Смотрела она на внука, наполненная тяжелыми, свинцовыми слезами, его бедой, неизвестной еще ей, но уже терзавшей душу, и думала. От чего они, нынешние молодые, такие сокрытые — не открывают души своей близким? Сама она, бывало, чуть что, и к матери: «Мамочка, милая, такая-то и такая беда у меня стряслась». Мать утешит, пожалеет и сразу на душе станет легче. Может, потому она и прожила долгую жизнь, что душа у нее всегда нараспашку: и в радости, и в беде ни перед кем она не таилась.
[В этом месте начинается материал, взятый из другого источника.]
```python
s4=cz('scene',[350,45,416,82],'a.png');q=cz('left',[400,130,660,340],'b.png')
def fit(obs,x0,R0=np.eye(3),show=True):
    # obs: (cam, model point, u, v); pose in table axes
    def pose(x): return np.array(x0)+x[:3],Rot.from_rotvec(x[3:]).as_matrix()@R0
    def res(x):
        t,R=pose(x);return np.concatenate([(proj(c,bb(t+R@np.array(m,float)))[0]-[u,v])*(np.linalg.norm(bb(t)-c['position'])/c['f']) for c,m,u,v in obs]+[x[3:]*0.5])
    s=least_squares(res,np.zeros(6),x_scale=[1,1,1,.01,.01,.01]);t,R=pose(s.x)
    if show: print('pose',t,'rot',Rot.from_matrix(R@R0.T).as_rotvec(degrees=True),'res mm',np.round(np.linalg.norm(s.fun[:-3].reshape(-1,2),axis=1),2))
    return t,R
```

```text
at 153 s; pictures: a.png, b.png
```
Матери уж не стало, так она с бедами своими к соседям ходила. С народом-то любое горе легче передюжить. В войну, когда сыновья погибли, горе она перенесла в работе, на людях. Они и утешали, они и врачевали. На Руси всегда так было: чужое горе — твое горе, твоя радость — радость всех.
«Что ж теперь с молодыми стряслось — с внуками и детьми нашими? — спрашивала старуха и ответа не могла найти. — Ведь одних мы кровей, а поди ж ты, разница между нами появилась. Отчего это? Оттого, что далеко друг от друга живем и уж кровной родственности не чувствуем? А может быть, люди разучились выслушивать и врачевать чужие беды? Может, потому и таятся все? Или многих из нас сытость теперешняя загубила — заплыли души жиром и ничего не чувствуют?»
Больше старуха не приставала к внуку с расспросами, заласкивала и ждала: авось родственная кровинушка проснется в нем, и он все сам расскажет.
Шло время, а внук не подходил и ничего не рассказывал. Стал по вечерам куда-то исчезать, возвращался поздно и выпивши. Как-то весь день и весь вечер его не было. Пришел за полночь, сразу молчком в постель лег. Старуха не спала, ждала внука и, когда он заснул, поднялась, чтобы поправить сбившуюся на нем простынь. Еще далеко от койки она почувствовала разящий запах винного перегара, а когда подошла ближе и в лунном свете увидела совсем юное, исхудавшее, как-то потускневшее и еще более заострившееся лицо внука — не смогла сдержать слез.